You must recognize that the person you see in the mirror is incomplete, and must realize that you made her who she is today. You are responsible for the coping mechanisms you created in response to what you have encountered in your life. You did the best that you could with the resources you had at the time, and it allowed you to survive, and even prosper at times.

But so many of those coping mechanisms were short sighted and ineffective in the long term because they were created in a time of high stress and unclear thinking.  That’s the bad news; the good news is that you can change them because you are the one that created them.  Realize that if you made them, you can make new ones and replace the old inefficient ones.

My husband and I need to continually work through our marital patterns.  Our historical patterns are unhealthy and result in each of us in a different part of the house avoiding the cause of our feelings of stress – each other! We’ve perfected this pattern for almost 2 decades.

I bring up an issue, we disagree on some point of it, my husband experiences stress at the thought of dealing with the issue, tells me I’m talking down to him like I’m a know-it-all, and then instructs me to stop talking. I feel ignored and dismissed, helpless to fix the issues that require both of us to affect change, and so I give up on fixing the problem as well as dealing with Ronnie. Both of us leave the aborted discussion with resentment toward the other person, believing it is all the other person’s fault.  Nothing ever changes, nothing is ever resolved.
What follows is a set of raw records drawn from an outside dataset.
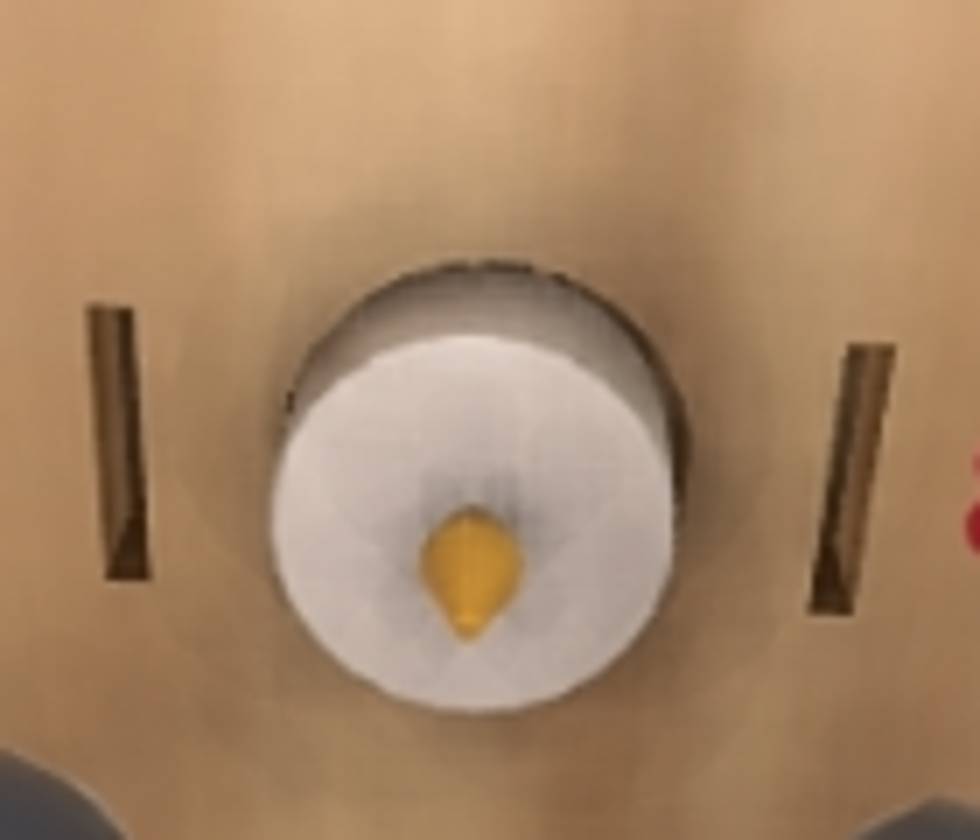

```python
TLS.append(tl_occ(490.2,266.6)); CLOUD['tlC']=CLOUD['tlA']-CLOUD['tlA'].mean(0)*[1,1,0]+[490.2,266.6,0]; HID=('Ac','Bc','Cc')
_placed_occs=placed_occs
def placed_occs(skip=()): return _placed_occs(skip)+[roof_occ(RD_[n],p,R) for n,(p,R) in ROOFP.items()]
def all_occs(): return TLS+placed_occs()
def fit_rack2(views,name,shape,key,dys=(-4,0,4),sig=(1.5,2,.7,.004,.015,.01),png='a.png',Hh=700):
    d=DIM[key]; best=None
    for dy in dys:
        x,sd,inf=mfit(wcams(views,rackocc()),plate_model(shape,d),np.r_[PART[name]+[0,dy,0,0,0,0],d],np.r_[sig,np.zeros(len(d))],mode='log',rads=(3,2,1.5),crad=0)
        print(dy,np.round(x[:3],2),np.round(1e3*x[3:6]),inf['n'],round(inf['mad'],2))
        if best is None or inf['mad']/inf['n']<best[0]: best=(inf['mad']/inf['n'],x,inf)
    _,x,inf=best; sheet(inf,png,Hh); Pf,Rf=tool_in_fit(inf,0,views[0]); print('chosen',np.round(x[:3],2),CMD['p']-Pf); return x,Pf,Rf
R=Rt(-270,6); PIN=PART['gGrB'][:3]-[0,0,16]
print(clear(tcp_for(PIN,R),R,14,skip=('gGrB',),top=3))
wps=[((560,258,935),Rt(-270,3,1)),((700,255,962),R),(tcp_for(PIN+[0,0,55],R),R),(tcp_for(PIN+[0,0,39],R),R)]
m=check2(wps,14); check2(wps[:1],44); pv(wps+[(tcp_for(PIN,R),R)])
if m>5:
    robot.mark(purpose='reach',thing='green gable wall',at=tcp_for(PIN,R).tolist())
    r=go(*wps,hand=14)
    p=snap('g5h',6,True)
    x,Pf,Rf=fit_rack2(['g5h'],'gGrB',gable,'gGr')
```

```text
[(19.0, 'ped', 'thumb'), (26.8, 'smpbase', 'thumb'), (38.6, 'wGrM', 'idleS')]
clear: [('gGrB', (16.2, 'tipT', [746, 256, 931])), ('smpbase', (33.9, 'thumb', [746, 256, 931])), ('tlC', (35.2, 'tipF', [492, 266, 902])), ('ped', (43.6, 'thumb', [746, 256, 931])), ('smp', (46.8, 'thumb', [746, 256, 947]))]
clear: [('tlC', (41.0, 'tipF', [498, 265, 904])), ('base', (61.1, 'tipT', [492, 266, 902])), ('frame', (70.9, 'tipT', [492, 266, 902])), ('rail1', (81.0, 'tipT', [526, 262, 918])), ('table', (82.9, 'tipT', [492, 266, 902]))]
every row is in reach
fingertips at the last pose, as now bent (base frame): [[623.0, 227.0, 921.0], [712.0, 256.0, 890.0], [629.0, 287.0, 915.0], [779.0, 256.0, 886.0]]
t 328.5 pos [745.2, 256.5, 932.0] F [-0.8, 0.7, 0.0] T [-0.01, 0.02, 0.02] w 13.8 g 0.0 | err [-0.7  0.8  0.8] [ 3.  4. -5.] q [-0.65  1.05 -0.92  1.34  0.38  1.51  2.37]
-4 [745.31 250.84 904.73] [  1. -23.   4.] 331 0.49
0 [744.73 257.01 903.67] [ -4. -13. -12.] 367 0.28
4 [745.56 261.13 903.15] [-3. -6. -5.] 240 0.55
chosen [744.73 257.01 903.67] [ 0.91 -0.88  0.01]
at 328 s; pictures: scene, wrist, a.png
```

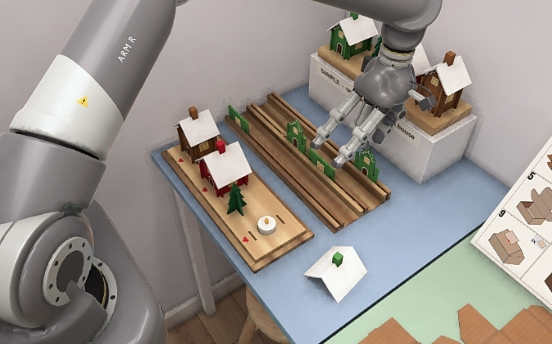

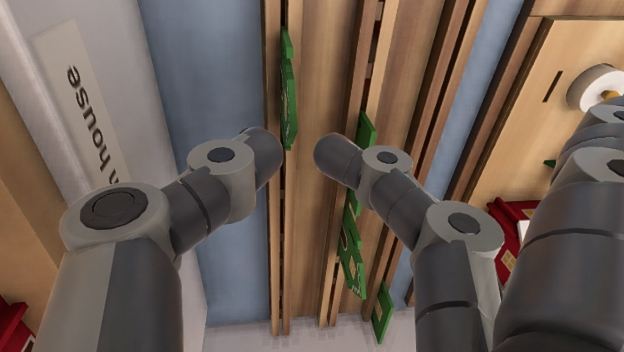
It is how we have dealt with the stress of two polar opposites living in close quarters, sharing ministry responsibilities, who see problems in completely different ways, and whose attitudes couldn’t be more different.  Why don’t we just face the music, call a spade a spade, and deal directly with the issues?  Because dealing with each other causes so much stress, we are exhausted even at the thought of dealing with the stress caused by our actual problems!  We are always a work in progress.
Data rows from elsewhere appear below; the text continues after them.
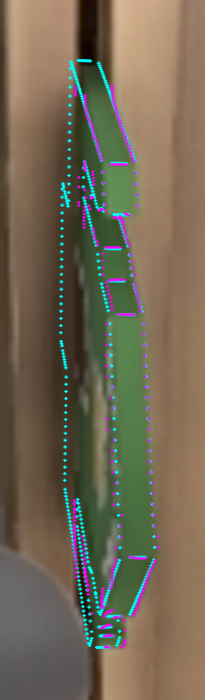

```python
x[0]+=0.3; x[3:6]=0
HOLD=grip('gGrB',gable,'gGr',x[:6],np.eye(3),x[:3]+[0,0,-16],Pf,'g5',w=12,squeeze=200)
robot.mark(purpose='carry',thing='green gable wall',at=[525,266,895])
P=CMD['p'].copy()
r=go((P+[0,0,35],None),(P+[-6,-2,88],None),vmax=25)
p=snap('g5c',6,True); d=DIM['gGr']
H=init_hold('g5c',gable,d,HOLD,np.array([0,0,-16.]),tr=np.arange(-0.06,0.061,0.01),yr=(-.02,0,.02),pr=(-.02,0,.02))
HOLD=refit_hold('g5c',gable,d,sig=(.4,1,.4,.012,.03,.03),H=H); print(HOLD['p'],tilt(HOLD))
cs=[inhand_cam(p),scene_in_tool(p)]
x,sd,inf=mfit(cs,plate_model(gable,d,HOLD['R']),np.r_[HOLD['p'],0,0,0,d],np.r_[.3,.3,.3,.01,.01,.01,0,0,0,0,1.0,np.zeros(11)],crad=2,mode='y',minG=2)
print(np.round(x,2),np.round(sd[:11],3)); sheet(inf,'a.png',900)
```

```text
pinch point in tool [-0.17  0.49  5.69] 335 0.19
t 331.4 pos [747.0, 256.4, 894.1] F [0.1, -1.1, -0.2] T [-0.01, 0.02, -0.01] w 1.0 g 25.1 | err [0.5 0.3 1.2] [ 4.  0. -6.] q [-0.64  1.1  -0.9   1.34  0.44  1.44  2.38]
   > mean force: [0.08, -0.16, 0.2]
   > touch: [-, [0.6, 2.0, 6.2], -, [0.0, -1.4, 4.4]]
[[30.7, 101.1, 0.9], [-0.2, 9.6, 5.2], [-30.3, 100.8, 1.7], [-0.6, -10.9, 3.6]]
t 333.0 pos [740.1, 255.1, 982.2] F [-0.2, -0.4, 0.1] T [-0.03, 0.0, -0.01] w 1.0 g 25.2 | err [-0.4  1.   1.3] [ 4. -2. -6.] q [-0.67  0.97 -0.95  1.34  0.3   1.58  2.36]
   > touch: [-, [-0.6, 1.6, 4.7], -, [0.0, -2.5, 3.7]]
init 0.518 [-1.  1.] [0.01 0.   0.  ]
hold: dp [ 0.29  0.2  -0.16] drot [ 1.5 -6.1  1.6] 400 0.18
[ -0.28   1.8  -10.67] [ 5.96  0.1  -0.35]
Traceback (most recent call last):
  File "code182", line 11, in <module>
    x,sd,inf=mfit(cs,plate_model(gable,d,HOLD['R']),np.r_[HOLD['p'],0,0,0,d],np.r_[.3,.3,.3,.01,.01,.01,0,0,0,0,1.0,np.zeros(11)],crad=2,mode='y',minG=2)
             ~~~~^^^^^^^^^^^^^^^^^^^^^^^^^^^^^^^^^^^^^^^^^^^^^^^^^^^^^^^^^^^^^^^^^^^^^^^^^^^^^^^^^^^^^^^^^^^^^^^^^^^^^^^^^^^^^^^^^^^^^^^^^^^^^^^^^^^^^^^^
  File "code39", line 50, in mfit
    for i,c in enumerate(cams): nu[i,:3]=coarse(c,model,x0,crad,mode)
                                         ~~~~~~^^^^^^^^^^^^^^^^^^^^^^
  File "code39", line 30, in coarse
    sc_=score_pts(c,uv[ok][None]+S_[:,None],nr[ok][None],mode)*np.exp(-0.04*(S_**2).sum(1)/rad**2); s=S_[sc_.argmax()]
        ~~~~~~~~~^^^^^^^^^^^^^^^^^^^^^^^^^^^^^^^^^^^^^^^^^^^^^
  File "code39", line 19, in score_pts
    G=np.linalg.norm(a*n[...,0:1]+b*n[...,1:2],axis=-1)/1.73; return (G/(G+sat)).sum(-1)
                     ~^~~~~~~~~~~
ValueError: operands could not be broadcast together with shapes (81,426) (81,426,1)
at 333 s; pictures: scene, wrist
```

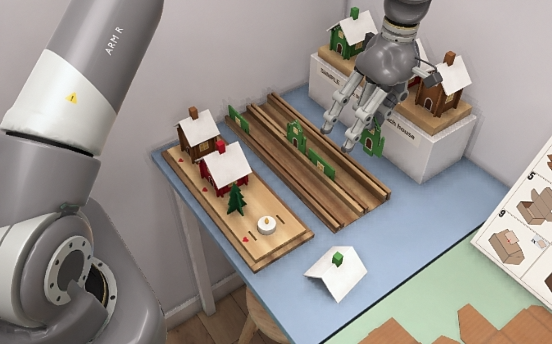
Sometimes we need someone from the outside to hear our story and repeat it back to us for us to truly see and understand who we think we are, what we think happened to us, and what we thought were appropriate responses.  Only then can we truly compare them to reality and decide what to do about them.  A supportive group and intuitive questioning is a powerful combination that can move emotional and mental mountains in your life.
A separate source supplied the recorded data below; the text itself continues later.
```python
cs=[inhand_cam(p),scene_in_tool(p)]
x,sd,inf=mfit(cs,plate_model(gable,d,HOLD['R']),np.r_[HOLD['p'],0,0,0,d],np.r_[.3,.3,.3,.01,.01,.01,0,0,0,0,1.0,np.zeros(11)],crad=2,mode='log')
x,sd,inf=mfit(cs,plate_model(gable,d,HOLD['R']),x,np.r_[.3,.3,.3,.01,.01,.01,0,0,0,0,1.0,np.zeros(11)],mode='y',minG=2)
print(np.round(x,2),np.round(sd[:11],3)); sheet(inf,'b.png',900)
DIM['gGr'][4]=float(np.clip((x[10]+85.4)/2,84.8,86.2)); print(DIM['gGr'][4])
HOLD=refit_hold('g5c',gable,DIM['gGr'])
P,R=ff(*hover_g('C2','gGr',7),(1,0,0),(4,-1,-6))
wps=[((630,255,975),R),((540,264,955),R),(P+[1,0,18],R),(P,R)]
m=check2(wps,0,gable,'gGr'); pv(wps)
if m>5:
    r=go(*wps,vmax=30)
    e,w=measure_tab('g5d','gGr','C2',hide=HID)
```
However, the very first step is praying to God the Father to reveal to us what our issues are (where and how we presently are), as well as a vision of who He created us to be (where and what He wants for us in the future). We need him to do this in a way that we can understand and accept, and know one knows how to do that specifically for us better than our Father. Our own abilities are so limited, and a  trying to go through this process in our own strength and with our own earthly wisdom will not accomplish the complete healing that God wants for us.

RESET ASSIGNMENT:

  1. Describe yourself, including your good and bad characteristics. When you read them do you have a strong desire to change what is bad?  Or do you think to yourself, “It is exhausting just to think about changing myself, much less doing it.”?
  2. Can you see any coping mechanisms in your life?  Can you look back over your life and see times when you may have created those coping mechanisms?
  3. Are you ready to acknowledge that there are things in your life that need to change and, more importantly, can be changed?  Are you interested in doing something about it?  On a scale of 1 to 10, 1 being the lowest and 10 being the highest, where would you rate your commitment to be changed?